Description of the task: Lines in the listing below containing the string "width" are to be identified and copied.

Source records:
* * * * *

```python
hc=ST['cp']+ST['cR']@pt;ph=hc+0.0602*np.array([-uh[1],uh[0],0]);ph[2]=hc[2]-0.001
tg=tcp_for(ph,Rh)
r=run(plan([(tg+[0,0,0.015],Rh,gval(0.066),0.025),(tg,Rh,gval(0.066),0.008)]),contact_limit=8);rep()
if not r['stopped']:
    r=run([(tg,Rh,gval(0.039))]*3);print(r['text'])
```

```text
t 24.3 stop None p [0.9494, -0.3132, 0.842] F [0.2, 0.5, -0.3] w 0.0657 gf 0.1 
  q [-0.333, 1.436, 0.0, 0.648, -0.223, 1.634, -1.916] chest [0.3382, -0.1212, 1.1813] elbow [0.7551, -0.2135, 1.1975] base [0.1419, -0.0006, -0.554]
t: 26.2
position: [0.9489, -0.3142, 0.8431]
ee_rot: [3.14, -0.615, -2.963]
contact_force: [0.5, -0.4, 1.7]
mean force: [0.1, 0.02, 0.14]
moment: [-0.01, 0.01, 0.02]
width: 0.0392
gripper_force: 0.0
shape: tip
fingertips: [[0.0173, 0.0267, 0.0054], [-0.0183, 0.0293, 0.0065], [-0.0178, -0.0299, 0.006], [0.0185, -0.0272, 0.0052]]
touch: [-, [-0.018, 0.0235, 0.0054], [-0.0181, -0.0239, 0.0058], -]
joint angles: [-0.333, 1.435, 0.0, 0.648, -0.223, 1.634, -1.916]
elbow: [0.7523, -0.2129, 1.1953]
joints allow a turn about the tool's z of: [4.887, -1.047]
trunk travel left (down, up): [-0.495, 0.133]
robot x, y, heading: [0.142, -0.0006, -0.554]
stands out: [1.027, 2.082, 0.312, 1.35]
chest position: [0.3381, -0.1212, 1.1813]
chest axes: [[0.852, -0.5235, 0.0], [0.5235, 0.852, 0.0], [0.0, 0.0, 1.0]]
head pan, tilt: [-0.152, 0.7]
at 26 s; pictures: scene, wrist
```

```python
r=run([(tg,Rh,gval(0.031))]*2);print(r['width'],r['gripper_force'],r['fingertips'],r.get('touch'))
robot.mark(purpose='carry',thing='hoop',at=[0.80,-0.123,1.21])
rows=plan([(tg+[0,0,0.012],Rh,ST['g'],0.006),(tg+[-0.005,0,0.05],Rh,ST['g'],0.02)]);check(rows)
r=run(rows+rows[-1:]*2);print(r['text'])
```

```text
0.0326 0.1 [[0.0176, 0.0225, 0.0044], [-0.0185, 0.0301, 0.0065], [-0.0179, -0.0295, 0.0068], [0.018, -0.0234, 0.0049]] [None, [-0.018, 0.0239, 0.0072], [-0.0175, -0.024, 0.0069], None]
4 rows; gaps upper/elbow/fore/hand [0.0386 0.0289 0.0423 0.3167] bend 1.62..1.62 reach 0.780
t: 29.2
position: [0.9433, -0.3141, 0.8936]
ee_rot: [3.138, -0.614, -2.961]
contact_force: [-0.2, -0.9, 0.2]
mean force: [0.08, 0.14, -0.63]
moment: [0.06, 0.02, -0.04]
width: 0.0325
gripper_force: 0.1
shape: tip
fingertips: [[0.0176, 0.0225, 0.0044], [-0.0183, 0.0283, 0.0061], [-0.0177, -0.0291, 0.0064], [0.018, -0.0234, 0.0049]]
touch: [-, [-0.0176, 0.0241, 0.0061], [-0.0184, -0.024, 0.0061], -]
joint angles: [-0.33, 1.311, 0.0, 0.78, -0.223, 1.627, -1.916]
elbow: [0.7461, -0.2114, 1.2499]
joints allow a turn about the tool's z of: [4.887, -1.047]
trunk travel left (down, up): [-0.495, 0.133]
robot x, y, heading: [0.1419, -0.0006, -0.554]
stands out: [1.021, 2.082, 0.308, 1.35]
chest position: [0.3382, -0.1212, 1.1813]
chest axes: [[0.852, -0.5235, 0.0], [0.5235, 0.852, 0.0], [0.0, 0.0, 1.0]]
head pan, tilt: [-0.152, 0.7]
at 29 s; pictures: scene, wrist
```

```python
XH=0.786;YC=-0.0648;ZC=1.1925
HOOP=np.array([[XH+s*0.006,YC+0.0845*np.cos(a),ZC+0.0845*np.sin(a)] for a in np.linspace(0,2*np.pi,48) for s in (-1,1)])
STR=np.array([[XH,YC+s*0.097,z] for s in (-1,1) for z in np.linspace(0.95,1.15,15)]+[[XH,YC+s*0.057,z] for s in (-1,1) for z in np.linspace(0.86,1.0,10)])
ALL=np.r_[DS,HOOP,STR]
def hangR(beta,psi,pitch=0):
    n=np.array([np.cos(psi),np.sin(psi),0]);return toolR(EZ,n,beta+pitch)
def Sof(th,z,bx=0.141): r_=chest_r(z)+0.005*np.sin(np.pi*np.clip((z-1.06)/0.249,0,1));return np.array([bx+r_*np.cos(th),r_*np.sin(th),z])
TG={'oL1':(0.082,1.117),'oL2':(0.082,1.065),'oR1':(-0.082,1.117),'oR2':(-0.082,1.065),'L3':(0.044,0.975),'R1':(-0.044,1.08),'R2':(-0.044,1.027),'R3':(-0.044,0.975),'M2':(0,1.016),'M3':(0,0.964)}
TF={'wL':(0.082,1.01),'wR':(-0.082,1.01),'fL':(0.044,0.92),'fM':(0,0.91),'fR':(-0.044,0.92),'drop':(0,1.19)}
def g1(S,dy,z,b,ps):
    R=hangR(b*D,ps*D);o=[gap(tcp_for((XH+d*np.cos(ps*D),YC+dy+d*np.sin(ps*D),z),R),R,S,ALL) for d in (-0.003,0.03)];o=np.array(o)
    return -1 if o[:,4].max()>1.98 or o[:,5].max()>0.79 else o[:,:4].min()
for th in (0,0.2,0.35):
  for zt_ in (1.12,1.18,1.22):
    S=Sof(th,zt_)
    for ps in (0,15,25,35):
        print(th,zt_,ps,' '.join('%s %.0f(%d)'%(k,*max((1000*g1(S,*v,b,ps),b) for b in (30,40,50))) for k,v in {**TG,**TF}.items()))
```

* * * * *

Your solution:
width: 0.0392
r=run([(tg,Rh,gval(0.031))]*2);print(r['width'],r['gripper_force'],r['fingertips'],r.get('touch'))
width: 0.0325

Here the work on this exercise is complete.